Complex systems need handling with care, knowledge—and checklists.
According to an aerospace engineer, a passenger jet may have 500,000 parts, a jumbo jet up to 7 million; and as both are marvels of complexity, airline pilots use multiple checklists to help ensure airworthiness, safe flights, and happy landings.
In medicine, a study of 41,000 trauma patients in Pennsylvania found that they had 1,224 different injury-related diagnoses in 32,261 unique combinations. “That’s like having 32,261 kinds of airplane to land,” said Atul Gawande, surgeon, health researcher, and author of The Checklist Manifesto.
Gawande said flight checklists became standard practice after the 1935 crash of a Boeing B-17 on its demo flight for the United States Army Air Corps, when the “flying fortress” climbed to 300 feet, stalled, turned, crashed, and exploded in a fiery blast, killing the seasoned pilot and another crew member. The cause? Pilot error.
While the B-17 could fly faster and nearly twice as far as other aircraft and carry five times more bombs—it was more complex. After pilots began using preflight checklists, the Army’s 13,000 B-17s flew millions of miles without an accident, enabling a decisive air advantage over Nazi Germany in World War II.
Like pilots, cleaning professionals follow a checklist. We can look at is as our green cleaning mission to help prevent the Earth’s complex ecosystem—consisting of 8.7 million species of plants and animals—from “crashing,” or to put it differently, to keep the “patient” from dying.
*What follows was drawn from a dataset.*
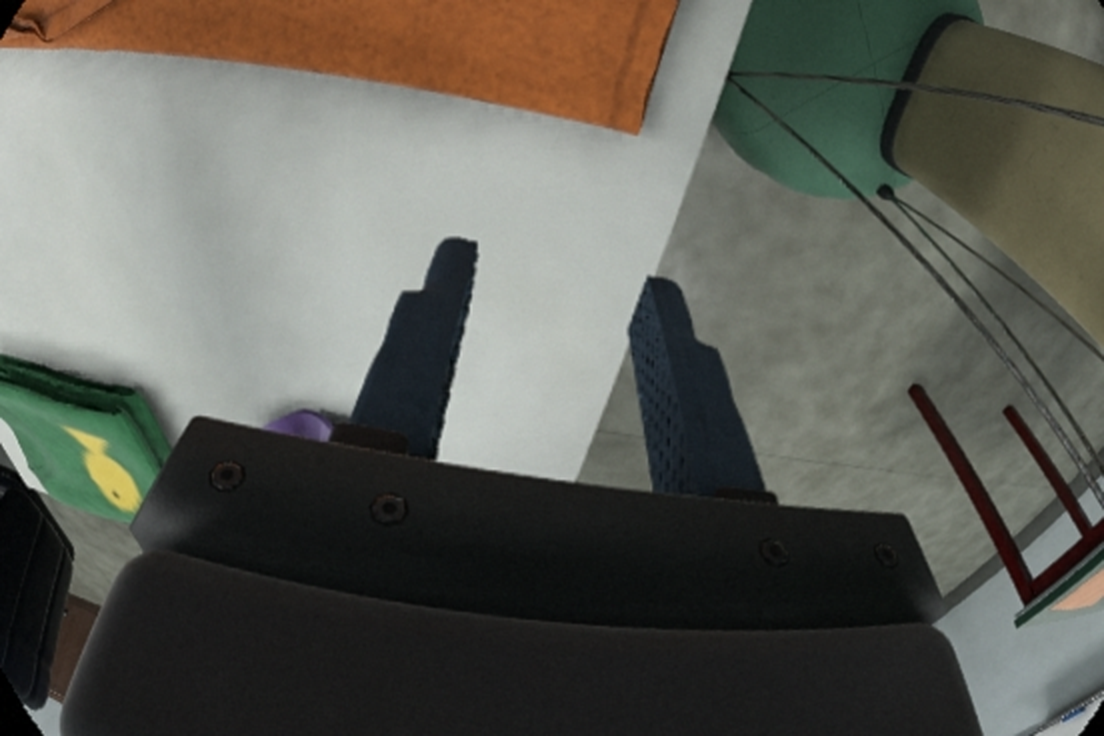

What goes into a green cleaning checklist?
In my consulting practice, we teach these six steps to green cleaning:
- Identify the soil
- Pick up the soil
- Package the soil (contain and remove)
- Dispose of the soil (waste management)
- Inspect your work
- Measure your results (e.g., using an adenosine triphosphate (ATP) meter)
Checklists help ensure workers follow the right steps so none are missed. The six steps provide an “aerial view” of major goals, while task- or sub-lists define specifics for frontline workers.
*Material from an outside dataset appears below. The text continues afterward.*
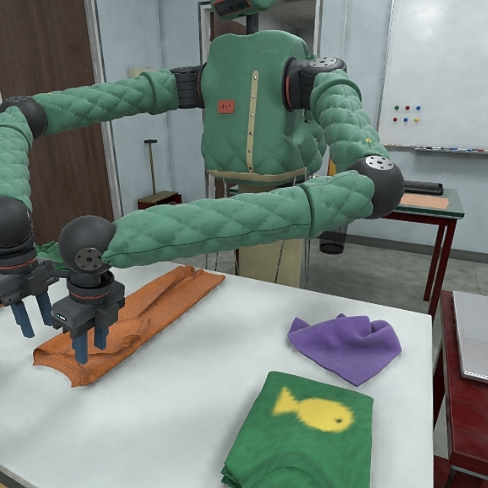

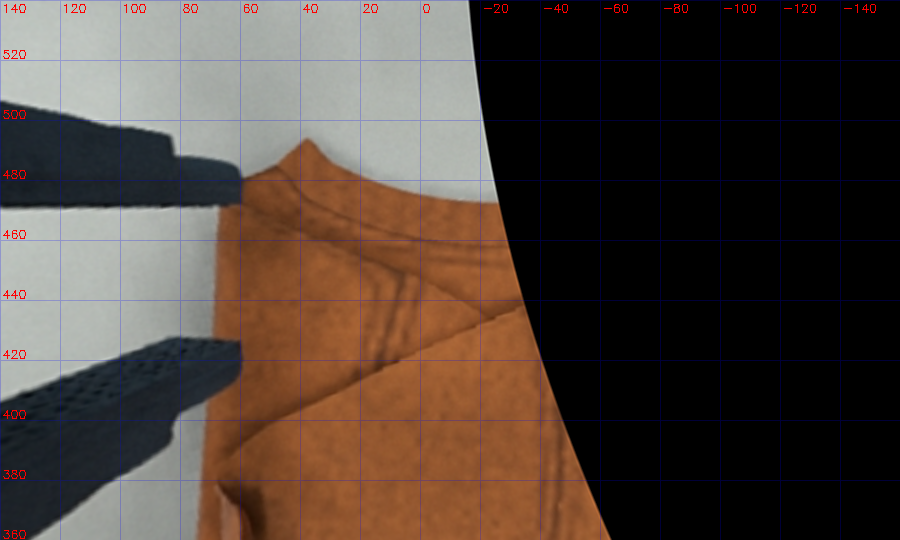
How long should a checklist be? According to Gawande, it cannot be lengthy. “A rule of thumb some use is to keep it to between five and nine items, which is the limit of working memory,” he said.
To aid the memory, put task lists on laminated job or task cards worn around the neck and/or attached to a cleaning cart.
Workers can mark task boxes completed using a wet-erase marker, take a photo of the completed list using a smartphone, send it to a supervisor, then remove the marks after each shift.
Checklists go into double duty
Beyond listing tasks, checklists can:
- Help schedule and itemize training for each worker
- Lay out topics to discuss with customers (e.g., dusting, vacuuming, restroom cleaning outcomes) to determine satisfaction levels
- Assign task quality ratings of 1-5 for each job done
- List steps to prevent slips and falls as well as other injuries
- Enumerate key aspects of your cleaning policy, plan, and training programs
- Outline and track improvements, safety, and savings
- Help with onboarding new workers by simplifying and standardizing procedures.
Checklists prompt a disciplined approach by management to help ensure the right things are done properly and on time by listing essentials, standardizing processes, eliminating waste, and streamlining labor.